When the circumstances of Genie, the primary victim in one of the most severe cases of abuse, neglect and social isolation on record in medical literature, first became known in early November 1970, authorities arranged for her admission to Children's Hospital Los Angeles, where doctors determined that at the age of 13 years and 7 months, she had not acquired a first language. Hospital staff then began teaching Genie to speak General American English, which she gradually began to learn and use. Their efforts soon caught the attention of linguists, who saw her as an important way to gain further insight into acquisition of language skills and linguistic development. Starting in late May 1971, UCLA professor Victoria Fromkin headed a team of linguists who began a detailed case study on Genie. One of Fromkin's graduate students, Susan Curtiss, became especially involved in testing and recording Genie's linguistic development. Linguists' observations of Genie began that month, and in October of that year they began actively testing what principles of language she had acquired and was acquiring. Their studies enabled them to publish several academic works examining theories and hypotheses regarding the proposed critical period during which humans learn to understand and use language.

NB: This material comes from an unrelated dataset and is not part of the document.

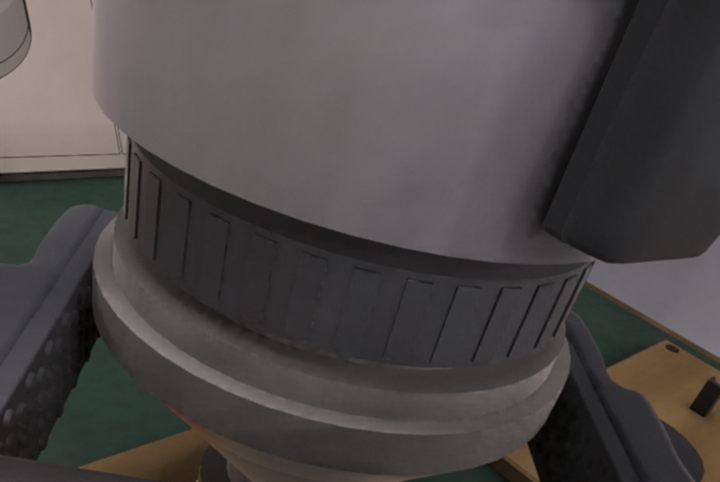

On broader levels Genie followed some normal patterns of young children acquiring a first language, but researchers noted many marked differences with her linguistic development. The size of her vocabulary and the speed with which she expanded it consistently outstripped anticipations, and many of the earliest words she learned and used were very different from typical first-language learners and strongly indicated that she possessed highly developed cognitive abilities. By contrast, she had far more difficulty acquiring and using grammar. She clearly mastered some basic aspects of grammar, and understood significantly more than she used in her speech, but her rate of grammar acquisition was much slower than normal. As a result, her vocabulary was consistently much more advanced and sophisticated than most people in equivalent phases of learning grammar. Researchers attributed some of her abnormal expressive language to physical difficulties she faced with speech production, resulting from her being punished for making sounds as a child, and worked very hard to improve her ability to speak. Within months of being discovered Genie developed exceptional nonverbal communication skills and became capable of using several methods of nonverbal communication to compensate for her lack of language, so researchers decided to also teach her a form of sign language.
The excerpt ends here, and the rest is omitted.